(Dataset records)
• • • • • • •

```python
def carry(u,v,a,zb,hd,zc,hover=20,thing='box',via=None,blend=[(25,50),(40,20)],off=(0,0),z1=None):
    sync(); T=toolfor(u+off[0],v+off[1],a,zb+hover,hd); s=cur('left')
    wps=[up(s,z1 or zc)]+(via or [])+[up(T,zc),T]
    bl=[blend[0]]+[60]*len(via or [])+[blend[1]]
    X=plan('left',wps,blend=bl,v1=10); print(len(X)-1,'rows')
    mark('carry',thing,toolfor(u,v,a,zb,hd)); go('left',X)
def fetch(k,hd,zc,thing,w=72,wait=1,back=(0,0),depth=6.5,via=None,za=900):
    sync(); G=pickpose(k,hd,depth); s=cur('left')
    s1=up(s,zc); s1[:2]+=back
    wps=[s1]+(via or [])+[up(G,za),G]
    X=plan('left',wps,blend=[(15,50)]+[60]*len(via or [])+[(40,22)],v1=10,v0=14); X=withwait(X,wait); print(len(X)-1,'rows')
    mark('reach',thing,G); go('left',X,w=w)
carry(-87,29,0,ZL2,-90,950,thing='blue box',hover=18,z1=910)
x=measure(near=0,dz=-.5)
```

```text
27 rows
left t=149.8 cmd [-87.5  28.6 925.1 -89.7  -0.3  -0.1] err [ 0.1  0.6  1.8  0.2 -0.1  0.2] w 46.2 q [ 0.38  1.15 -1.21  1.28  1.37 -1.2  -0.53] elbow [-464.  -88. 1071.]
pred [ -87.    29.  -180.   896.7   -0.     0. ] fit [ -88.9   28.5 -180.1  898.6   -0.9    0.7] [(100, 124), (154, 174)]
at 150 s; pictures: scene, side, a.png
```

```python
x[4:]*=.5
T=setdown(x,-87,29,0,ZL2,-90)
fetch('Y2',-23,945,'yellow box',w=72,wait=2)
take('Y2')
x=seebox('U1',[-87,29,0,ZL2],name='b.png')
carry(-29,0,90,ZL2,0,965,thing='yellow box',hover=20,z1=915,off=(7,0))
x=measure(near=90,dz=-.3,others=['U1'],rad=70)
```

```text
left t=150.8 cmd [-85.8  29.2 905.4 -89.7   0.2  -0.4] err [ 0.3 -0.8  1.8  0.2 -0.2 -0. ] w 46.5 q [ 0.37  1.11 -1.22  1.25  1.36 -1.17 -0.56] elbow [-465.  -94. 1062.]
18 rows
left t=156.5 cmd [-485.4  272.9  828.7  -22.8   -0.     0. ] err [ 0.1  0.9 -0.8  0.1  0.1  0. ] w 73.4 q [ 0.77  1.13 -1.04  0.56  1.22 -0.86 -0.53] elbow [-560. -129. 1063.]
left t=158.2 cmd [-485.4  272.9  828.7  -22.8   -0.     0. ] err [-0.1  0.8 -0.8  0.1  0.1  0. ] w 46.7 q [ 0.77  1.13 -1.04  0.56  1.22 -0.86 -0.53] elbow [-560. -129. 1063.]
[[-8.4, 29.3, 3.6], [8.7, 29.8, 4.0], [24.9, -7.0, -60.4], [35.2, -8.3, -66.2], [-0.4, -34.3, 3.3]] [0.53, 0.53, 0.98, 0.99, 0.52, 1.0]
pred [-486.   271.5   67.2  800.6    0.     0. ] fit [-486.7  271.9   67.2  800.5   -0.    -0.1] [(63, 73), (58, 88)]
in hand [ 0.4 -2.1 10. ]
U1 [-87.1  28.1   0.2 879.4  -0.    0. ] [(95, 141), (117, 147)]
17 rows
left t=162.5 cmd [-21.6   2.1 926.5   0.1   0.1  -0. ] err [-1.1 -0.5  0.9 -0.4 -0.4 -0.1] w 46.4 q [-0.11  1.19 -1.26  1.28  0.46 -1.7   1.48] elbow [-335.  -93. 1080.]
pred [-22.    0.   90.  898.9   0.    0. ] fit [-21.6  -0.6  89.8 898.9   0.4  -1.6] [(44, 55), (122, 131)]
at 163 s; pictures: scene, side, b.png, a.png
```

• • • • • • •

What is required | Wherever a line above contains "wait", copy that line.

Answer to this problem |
def fetch(k,hd,zc,thing,w=72,wait=1,back=(0,0),depth=6.5,via=None,za=900):
    X=plan('left',wps,blend=[(15,50)]+[60]*len(via or [])+[(40,22)],v1=10,v0=14); X=withwait(X,wait); print(len(X)-1,'rows')
fetch('Y2',-23,945,'yellow box',w=72,wait=2)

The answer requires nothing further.